1879'da Kharkov Valisi Prens Kropotkin vuruldu; 1880'de Çar'ın Kışlık Sarayı'nın bir kısmı havaya uçuruldu (8 asker öldü, 45 asker yaralandı). Eylemlerin en büyüğü koca Çar'ın öldürülmesiydi. Rusya'da “Mutlakiyetçiliğin Don Kişotu" olarak anılan I. Nikola'nın değil de, 1861'de serfliği kaldırarak adeta yepyeni bir Rusya kuran, bu yüzden “Tsar Liberator" (Kurtarıcı Çar) olarak bilinen, vilayet meclislerini kurumsallaştıran reformist ardılı II. Aleksander'in (kurtulduğu 4 suikasttan sonra) 1881'de katledilmesi, Sultan Abdülhamid'in reformlar konusundaki fikirlerini etkilemiş olmalıdır.

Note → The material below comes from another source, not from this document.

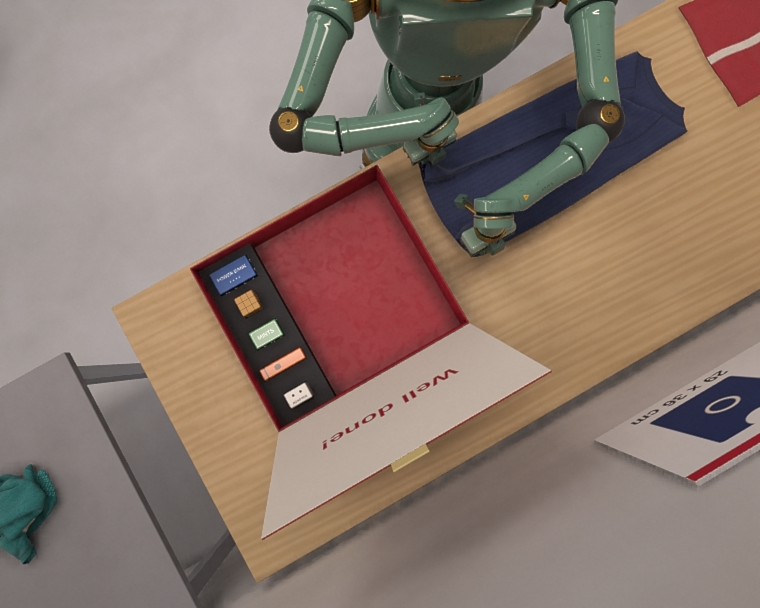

Kayzer I. Wilhelm 1878'de, Belçika Kralı II. Leopold 1902'de, İspanya Kralı ve eşi 1906'da suikasttan kurtulmuştu. İngiltere'de 1887'de Kraliçe Viktorya'nın altın jübilesinde İrlandalı teröristlerce hazırlanan suikast planı ortaya çıkarılmıştı. 1896'da İran Şahı Nasreddin Şah, 1898'de Avusturya'da Kayzer Franz Josef'in karısı İmparatoriçe Elizabet öldürüldü; 1900'de İtalya Kralı I. Umberto, 1908 Şubat'ında da Portekiz Kralı I. Carlos aynı akıbete uğradı. Bu cinayet furyasından sadece kraliyet aileleri etkilenmedi; Fransa Cumhurbaşkanı Marie François Sadi Carnot (1894) ve İspanya Başbakanı Canovas del Castillo da (1897) nasiplerini alanlar arasındadır. ABD tarihinde 4 başkan öldürüldü; çok bilinen Kennedy haricindekilerin 3'ü Abdülhamid yaşarken gerçekleşti. Abraham Lincoln 1865'te, James Abram Garfield 1881'de, William McKinley ise 1901'de öldürüldü. Nihayet Birinci Dünya Savaşı'nın bir veliaht suikastıyla tetiklendiği de unutulmamalıdır.
Kısacası, o çağda bütün hükümdarlar ve başkanlar suikast tehdidi altında yaşıyorlardı. Sultan Abdülhamid'in vehmini ve suikast korkusunu biraz da bu olaylar ışığında değerlendirmek gerekmez mi?